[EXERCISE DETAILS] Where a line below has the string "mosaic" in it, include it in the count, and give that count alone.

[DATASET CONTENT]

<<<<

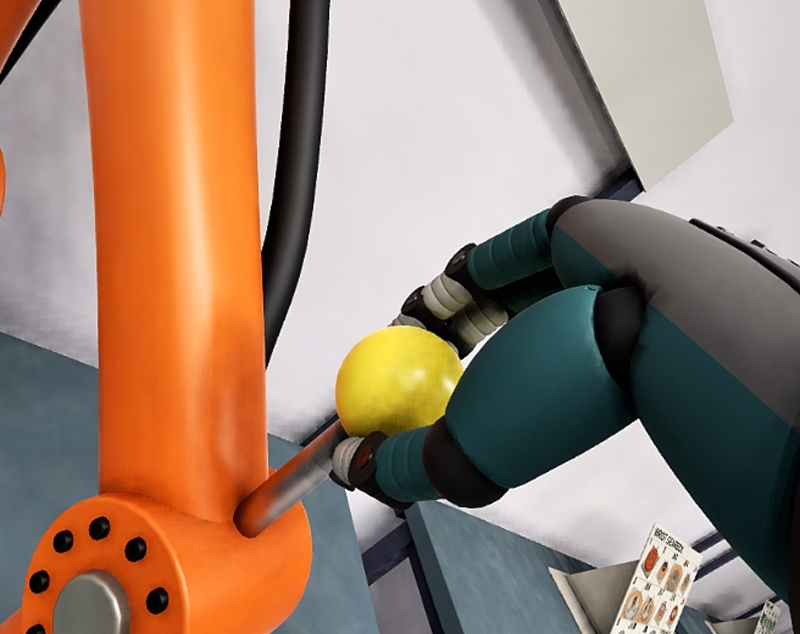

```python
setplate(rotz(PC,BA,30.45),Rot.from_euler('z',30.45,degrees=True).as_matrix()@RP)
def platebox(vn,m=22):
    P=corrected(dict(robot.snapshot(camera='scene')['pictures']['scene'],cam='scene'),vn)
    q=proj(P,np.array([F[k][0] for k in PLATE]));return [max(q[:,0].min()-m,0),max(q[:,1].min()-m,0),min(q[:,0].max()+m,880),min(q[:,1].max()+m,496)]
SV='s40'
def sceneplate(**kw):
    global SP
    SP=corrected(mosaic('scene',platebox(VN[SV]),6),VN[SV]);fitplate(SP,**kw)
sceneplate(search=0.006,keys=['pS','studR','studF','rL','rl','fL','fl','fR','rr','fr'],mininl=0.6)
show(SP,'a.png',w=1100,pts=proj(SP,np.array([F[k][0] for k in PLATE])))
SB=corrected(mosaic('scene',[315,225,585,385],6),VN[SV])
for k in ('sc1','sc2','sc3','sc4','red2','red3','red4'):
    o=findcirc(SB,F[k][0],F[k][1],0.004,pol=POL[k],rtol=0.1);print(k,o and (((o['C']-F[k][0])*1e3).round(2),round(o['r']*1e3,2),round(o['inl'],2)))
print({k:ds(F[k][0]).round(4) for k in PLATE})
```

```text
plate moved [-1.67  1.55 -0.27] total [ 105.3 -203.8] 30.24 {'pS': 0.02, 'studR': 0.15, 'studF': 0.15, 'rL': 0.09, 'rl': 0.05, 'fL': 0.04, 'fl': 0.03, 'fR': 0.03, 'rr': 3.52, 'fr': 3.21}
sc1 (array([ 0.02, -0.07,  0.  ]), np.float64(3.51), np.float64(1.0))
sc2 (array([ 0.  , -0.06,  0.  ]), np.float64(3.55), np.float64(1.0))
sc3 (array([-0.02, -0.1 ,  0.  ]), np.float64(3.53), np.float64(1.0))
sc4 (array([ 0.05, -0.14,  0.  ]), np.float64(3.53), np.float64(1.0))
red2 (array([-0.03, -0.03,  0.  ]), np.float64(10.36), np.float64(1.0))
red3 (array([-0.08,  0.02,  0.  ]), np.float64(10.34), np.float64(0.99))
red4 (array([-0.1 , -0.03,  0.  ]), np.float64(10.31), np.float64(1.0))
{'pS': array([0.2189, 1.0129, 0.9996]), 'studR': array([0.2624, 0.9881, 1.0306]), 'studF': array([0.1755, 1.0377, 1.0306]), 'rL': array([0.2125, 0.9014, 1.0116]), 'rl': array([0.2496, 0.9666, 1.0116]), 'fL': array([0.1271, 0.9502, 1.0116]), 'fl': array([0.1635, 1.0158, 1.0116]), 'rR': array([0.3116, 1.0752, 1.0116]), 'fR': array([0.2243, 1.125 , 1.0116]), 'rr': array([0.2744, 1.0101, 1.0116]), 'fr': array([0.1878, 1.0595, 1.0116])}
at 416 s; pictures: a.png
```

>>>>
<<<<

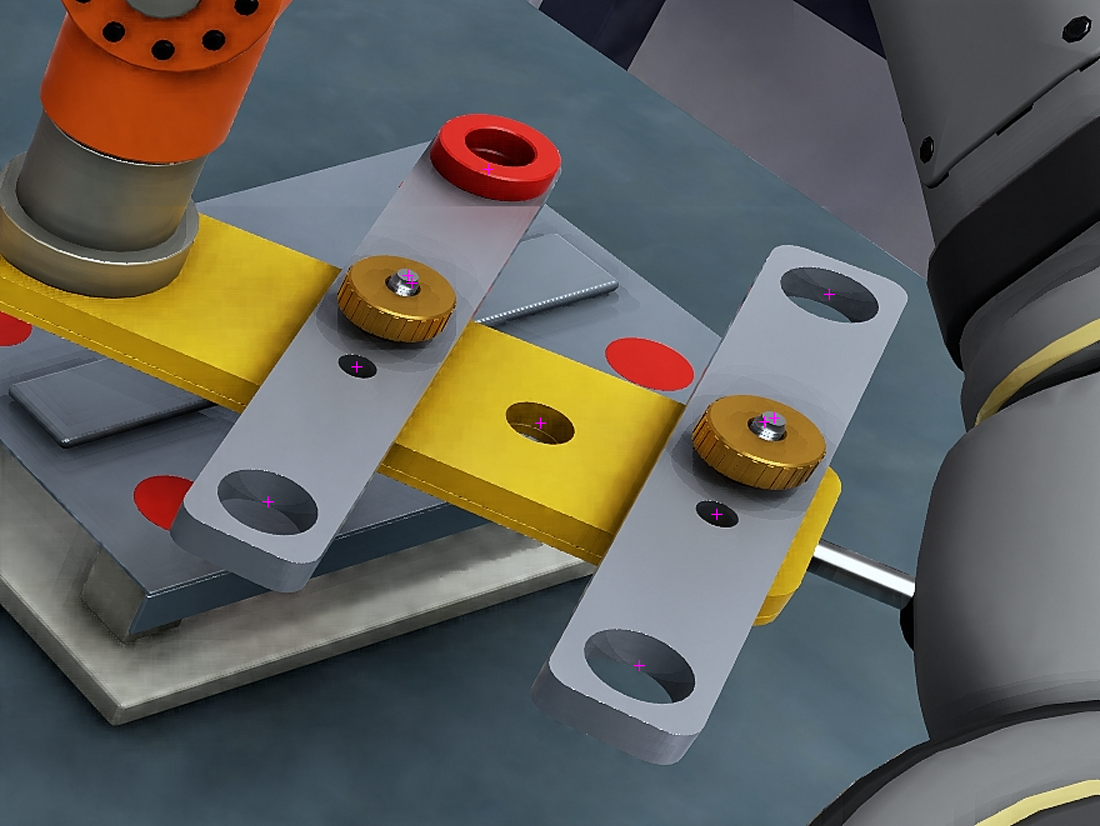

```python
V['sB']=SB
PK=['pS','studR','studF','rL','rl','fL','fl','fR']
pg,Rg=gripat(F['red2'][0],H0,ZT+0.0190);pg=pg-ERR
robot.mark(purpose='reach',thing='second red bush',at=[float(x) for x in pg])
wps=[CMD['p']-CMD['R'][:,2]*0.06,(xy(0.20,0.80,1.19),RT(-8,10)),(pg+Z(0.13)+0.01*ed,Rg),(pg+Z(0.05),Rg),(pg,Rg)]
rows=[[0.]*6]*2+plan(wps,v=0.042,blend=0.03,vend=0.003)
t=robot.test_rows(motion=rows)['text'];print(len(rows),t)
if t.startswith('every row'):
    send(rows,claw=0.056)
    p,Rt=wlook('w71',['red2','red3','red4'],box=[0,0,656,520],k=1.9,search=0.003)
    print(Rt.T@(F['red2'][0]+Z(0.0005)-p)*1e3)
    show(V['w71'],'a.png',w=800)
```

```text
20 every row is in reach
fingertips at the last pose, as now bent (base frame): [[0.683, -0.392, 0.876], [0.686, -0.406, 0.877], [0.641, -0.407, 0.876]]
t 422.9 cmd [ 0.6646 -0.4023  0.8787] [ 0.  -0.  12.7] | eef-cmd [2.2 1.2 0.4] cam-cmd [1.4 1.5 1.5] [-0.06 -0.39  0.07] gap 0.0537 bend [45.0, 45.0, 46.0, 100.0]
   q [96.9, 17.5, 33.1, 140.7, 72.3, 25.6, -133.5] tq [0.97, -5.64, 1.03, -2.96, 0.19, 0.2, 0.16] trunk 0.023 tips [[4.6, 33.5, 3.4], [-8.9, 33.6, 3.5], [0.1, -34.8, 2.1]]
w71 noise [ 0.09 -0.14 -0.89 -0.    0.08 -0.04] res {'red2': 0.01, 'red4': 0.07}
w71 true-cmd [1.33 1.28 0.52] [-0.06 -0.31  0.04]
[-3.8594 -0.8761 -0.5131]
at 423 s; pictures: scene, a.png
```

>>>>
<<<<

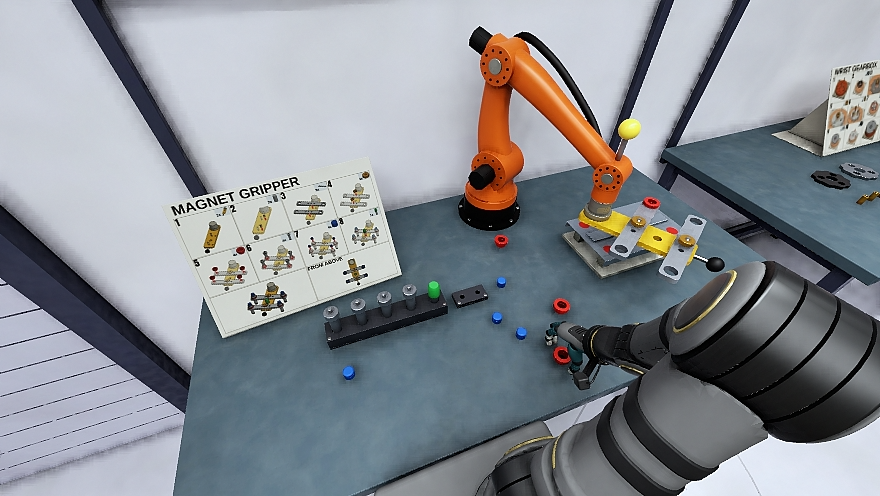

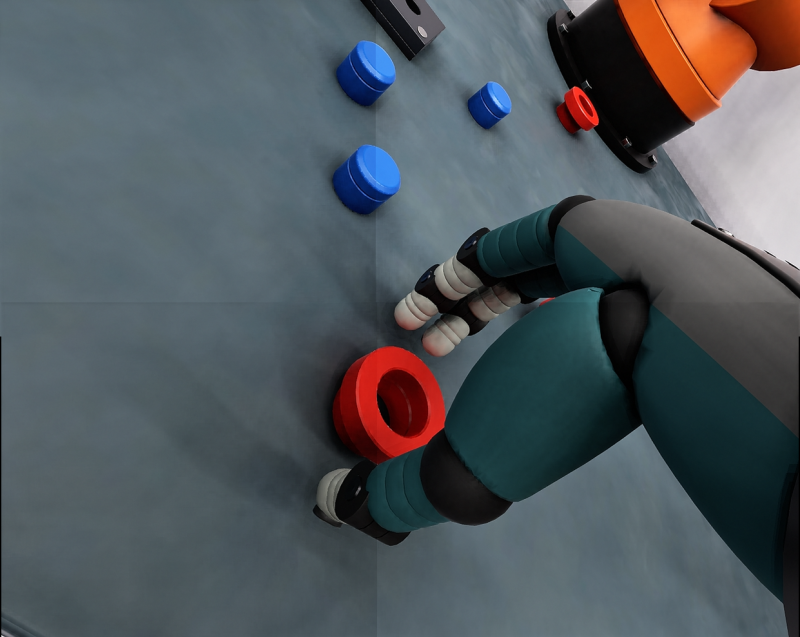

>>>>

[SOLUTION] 2